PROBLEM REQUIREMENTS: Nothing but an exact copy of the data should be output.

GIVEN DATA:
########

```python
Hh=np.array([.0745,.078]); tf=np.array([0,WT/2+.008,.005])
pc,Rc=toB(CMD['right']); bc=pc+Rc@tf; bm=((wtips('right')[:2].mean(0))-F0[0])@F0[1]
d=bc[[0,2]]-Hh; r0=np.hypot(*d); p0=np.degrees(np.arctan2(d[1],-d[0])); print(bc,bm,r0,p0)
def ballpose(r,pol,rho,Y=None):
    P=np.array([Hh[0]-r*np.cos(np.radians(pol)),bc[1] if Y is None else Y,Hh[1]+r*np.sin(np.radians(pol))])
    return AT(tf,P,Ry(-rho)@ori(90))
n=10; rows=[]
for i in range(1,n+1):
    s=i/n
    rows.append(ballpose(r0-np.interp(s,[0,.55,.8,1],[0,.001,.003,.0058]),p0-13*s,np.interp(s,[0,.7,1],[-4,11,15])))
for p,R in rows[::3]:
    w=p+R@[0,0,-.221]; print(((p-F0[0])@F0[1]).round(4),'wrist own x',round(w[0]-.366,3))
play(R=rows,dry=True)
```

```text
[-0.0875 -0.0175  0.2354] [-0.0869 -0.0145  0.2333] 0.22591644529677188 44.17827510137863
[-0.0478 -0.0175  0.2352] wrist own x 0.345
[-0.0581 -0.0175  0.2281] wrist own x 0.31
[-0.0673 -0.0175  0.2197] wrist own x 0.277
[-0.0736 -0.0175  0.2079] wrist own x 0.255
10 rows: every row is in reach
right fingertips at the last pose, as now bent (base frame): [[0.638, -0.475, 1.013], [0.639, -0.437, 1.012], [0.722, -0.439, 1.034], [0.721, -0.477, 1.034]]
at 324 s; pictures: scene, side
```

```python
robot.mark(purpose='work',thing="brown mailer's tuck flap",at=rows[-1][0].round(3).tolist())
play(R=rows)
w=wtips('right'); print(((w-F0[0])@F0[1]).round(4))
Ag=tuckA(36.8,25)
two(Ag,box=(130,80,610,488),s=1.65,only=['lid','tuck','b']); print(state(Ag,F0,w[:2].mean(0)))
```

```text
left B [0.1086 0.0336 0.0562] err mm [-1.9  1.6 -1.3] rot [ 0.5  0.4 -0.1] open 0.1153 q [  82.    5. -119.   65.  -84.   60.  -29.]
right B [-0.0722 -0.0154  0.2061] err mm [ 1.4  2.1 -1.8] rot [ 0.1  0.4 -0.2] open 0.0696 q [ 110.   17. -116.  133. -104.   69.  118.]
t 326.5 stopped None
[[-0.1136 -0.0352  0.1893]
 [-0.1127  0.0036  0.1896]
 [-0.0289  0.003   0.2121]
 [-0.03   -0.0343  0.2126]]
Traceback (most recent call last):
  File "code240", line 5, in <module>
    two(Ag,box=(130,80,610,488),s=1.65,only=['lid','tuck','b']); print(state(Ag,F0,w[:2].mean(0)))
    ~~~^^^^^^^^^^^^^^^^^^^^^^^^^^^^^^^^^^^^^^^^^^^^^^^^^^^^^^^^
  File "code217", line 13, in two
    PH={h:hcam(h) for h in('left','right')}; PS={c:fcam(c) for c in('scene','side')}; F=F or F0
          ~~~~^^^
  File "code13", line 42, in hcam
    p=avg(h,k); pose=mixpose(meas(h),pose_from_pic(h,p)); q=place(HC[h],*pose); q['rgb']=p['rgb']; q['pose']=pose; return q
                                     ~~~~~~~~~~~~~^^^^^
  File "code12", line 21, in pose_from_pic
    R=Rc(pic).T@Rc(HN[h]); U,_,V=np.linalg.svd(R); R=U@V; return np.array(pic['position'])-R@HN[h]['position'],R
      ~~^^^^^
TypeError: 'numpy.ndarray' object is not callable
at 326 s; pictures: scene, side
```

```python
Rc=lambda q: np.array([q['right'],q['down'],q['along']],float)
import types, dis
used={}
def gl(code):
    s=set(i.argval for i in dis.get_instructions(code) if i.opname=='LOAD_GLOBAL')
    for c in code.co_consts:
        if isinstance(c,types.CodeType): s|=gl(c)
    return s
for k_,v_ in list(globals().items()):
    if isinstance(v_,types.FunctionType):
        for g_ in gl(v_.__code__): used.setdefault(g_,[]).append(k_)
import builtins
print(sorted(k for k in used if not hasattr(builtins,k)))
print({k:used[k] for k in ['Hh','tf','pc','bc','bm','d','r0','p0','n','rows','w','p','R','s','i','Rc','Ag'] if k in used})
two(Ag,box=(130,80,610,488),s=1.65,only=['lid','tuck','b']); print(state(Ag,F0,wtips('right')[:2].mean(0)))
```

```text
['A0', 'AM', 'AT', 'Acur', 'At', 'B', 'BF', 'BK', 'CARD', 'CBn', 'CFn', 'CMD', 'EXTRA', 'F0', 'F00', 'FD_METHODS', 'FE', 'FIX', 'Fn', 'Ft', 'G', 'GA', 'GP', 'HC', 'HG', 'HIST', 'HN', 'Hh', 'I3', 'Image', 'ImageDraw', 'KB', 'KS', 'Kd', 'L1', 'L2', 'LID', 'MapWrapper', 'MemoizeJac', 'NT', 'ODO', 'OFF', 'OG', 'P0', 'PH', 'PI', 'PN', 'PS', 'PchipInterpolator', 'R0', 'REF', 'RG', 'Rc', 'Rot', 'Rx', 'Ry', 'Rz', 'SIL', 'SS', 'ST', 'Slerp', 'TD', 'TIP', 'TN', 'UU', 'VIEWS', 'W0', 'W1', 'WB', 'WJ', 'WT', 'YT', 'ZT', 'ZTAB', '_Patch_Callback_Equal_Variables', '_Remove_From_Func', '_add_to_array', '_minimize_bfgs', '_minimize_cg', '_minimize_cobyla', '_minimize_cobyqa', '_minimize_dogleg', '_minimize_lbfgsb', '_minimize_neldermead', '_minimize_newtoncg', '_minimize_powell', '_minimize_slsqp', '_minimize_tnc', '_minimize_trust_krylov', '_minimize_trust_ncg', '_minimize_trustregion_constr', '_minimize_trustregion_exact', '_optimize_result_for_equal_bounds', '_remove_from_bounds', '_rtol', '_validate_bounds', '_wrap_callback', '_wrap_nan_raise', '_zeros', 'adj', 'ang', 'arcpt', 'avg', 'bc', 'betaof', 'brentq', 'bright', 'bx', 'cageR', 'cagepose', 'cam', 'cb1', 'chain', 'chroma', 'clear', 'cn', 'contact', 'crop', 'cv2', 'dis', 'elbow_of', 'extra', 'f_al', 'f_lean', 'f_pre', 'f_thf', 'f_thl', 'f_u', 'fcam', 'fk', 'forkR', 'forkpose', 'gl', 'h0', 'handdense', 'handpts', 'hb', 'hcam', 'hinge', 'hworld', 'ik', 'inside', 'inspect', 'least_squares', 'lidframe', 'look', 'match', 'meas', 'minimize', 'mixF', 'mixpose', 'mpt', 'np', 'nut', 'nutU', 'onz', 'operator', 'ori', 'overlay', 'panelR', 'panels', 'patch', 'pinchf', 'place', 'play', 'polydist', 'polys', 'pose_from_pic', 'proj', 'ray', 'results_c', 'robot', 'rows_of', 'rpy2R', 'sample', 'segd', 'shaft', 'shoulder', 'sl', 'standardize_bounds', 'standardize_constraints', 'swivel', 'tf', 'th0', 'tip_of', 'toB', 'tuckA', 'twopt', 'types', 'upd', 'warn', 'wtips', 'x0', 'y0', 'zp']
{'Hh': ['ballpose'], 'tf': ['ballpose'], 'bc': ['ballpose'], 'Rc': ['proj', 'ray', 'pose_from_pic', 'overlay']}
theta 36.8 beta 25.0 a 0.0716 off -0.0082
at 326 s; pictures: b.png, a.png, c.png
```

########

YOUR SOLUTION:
```python
Hh=np.array([.0745,.078]); tf=np.array([0,WT/2+.008,.005])
pc,Rc=toB(CMD['right']); bc=pc+Rc@tf; bm=((wtips('right')[:2].mean(0))-F0[0])@F0[1]
d=bc[[0,2]]-Hh; r0=np.hypot(*d); p0=np.degrees(np.arctan2(d[1],-d[0])); print(bc,bm,r0,p0)
def ballpose(r,pol,rho,Y=None):
    P=np.array([Hh[0]-r*np.cos(np.radians(pol)),bc[1] if Y is None else Y,Hh[1]+r*np.sin(np.radians(pol))])
    return AT(tf,P,Ry(-rho)@ori(90))
n=10; rows=[]
for i in range(1,n+1):
    s=i/n
    rows.append(ballpose(r0-np.interp(s,[0,.55,.8,1],[0,.001,.003,.0058]),p0-13*s,np.interp(s,[0,.7,1],[-4,11,15])))
for p,R in rows[::3]:
    w=p+R@[0,0,-.221]; print(((p-F0[0])@F0[1]).round(4),'wrist own x',round(w[0]-.366,3))
play(R=rows,dry=True)
```

```text
[-0.0875 -0.0175  0.2354] [-0.0869 -0.0145  0.2333] 0.22591644529677188 44.17827510137863
[-0.0478 -0.0175  0.2352] wrist own x 0.345
[-0.0581 -0.0175  0.2281] wrist own x 0.31
[-0.0673 -0.0175  0.2197] wrist own x 0.277
[-0.0736 -0.0175  0.2079] wrist own x 0.255
10 rows: every row is in reach
right fingertips at the last pose, as now bent (base frame): [[0.638, -0.475, 1.013], [0.639, -0.437, 1.012], [0.722, -0.439, 1.034], [0.721, -0.477, 1.034]]
at 324 s; pictures: scene, side
```

```python
robot.mark(purpose='work',thing="brown mailer's tuck flap",at=rows[-1][0].round(3).tolist())
play(R=rows)
w=wtips('right'); print(((w-F0[0])@F0[1]).round(4))
Ag=tuckA(36.8,25)
two(Ag,box=(130,80,610,488),s=1.65,only=['lid','tuck','b']); print(state(Ag,F0,w[:2].mean(0)))
```

```text
left B [0.1086 0.0336 0.0562] err mm [-1.9  1.6 -1.3] rot [ 0.5  0.4 -0.1] open 0.1153 q [  82.    5. -119.   65.  -84.   60.  -29.]
right B [-0.0722 -0.0154  0.2061] err mm [ 1.4  2.1 -1.8] rot [ 0.1  0.4 -0.2] open 0.0696 q [ 110.   17. -116.  133. -104.   69.  118.]
t 326.5 stopped None
[[-0.1136 -0.0352  0.1893]
 [-0.1127  0.0036  0.1896]
 [-0.0289  0.003   0.2121]
 [-0.03   -0.0343  0.2126]]
Traceback (most recent call last):
  File "code240", line 5, in <module>
    two(Ag,box=(130,80,610,488),s=1.65,only=['lid','tuck','b']); print(state(Ag,F0,w[:2].mean(0)))
    ~~~^^^^^^^^^^^^^^^^^^^^^^^^^^^^^^^^^^^^^^^^^^^^^^^^^^^^^^^^
  File "code217", line 13, in two
    PH={h:hcam(h) for h in('left','right')}; PS={c:fcam(c) for c in('scene','side')}; F=F or F0
          ~~~~^^^
  File "code13", line 42, in hcam
    p=avg(h,k); pose=mixpose(meas(h),pose_from_pic(h,p)); q=place(HC[h],*pose); q['rgb']=p['rgb']; q['pose']=pose; return q
                                     ~~~~~~~~~~~~~^^^^^
  File "code12", line 21, in pose_from_pic
    R=Rc(pic).T@Rc(HN[h]); U,_,V=np.linalg.svd(R); R=U@V; return np.array(pic['position'])-R@HN[h]['position'],R
      ~~^^^^^
TypeError: 'numpy.ndarray' object is not callable
at 326 s; pictures: scene, side
```

```python
Rc=lambda q: np.array([q['right'],q['down'],q['along']],float)
import types, dis
used={}
def gl(code):
    s=set(i.argval for i in dis.get_instructions(code) if i.opname=='LOAD_GLOBAL')
    for c in code.co_consts:
        if isinstance(c,types.CodeType): s|=gl(c)
    return s
for k_,v_ in list(globals().items()):
    if isinstance(v_,types.FunctionType):
        for g_ in gl(v_.__code__): used.setdefault(g_,[]).append(k_)
import builtins
print(sorted(k for k in used if not hasattr(builtins,k)))
print({k:used[k] for k in ['Hh','tf','pc','bc','bm','d','r0','p0','n','rows','w','p','R','s','i','Rc','Ag'] if k in used})
two(Ag,box=(130,80,610,488),s=1.65,only=['lid','tuck','b']); print(state(Ag,F0,wtips('right')[:2].mean(0)))
```

```text
['A0', 'AM', 'AT', 'Acur', 'At', 'B', 'BF', 'BK', 'CARD', 'CBn', 'CFn', 'CMD', 'EXTRA', 'F0', 'F00', 'FD_METHODS', 'FE', 'FIX', 'Fn', 'Ft', 'G', 'GA', 'GP', 'HC', 'HG', 'HIST', 'HN', 'Hh', 'I3', 'Image', 'ImageDraw', 'KB', 'KS', 'Kd', 'L1', 'L2', 'LID', 'MapWrapper', 'MemoizeJac', 'NT', 'ODO', 'OFF', 'OG', 'P0', 'PH', 'PI', 'PN', 'PS', 'PchipInterpolator', 'R0', 'REF', 'RG', 'Rc', 'Rot', 'Rx', 'Ry', 'Rz', 'SIL', 'SS', 'ST', 'Slerp', 'TD', 'TIP', 'TN', 'UU', 'VIEWS', 'W0', 'W1', 'WB', 'WJ', 'WT', 'YT', 'ZT', 'ZTAB', '_Patch_Callback_Equal_Variables', '_Remove_From_Func', '_add_to_array', '_minimize_bfgs', '_minimize_cg', '_minimize_cobyla', '_minimize_cobyqa', '_minimize_dogleg', '_minimize_lbfgsb', '_minimize_neldermead', '_minimize_newtoncg', '_minimize_powell', '_minimize_slsqp', '_minimize_tnc', '_minimize_trust_krylov', '_minimize_trust_ncg', '_minimize_trustregion_constr', '_minimize_trustregion_exact', '_optimize_result_for_equal_bounds', '_remove_from_bounds', '_rtol', '_validate_bounds', '_wrap_callback', '_wrap_nan_raise', '_zeros', 'adj', 'ang', 'arcpt', 'avg', 'bc', 'betaof', 'brentq', 'bright', 'bx', 'cageR', 'cagepose', 'cam', 'cb1', 'chain', 'chroma', 'clear', 'cn', 'contact', 'crop', 'cv2', 'dis', 'elbow_of', 'extra', 'f_al', 'f_lean', 'f_pre', 'f_thf', 'f_thl', 'f_u', 'fcam', 'fk', 'forkR', 'forkpose', 'gl', 'h0', 'handdense', 'handpts', 'hb', 'hcam', 'hinge', 'hworld', 'ik', 'inside', 'inspect', 'least_squares', 'lidframe', 'look', 'match', 'meas', 'minimize', 'mixF', 'mixpose', 'mpt', 'np', 'nut', 'nutU', 'onz', 'operator', 'ori', 'overlay', 'panelR', 'panels', 'patch', 'pinchf', 'place', 'play', 'polydist', 'polys', 'pose_from_pic', 'proj', 'ray', 'results_c', 'robot', 'rows_of', 'rpy2R', 'sample', 'segd', 'shaft', 'shoulder', 'sl', 'standardize_bounds', 'standardize_constraints', 'swivel', 'tf', 'th0', 'tip_of', 'toB', 'tuckA', 'twopt', 'types', 'upd', 'warn', 'wtips', 'x0', 'y0', 'zp']
{'Hh': ['ballpose'], 'tf': ['ballpose'], 'bc': ['ballpose'], 'Rc': ['proj', 'ray', 'pose_from_pic', 'overlay']}
theta 36.8 beta 25.0 a 0.0716 off -0.0082
at 326 s; pictures: b.png, a.png, c.png
```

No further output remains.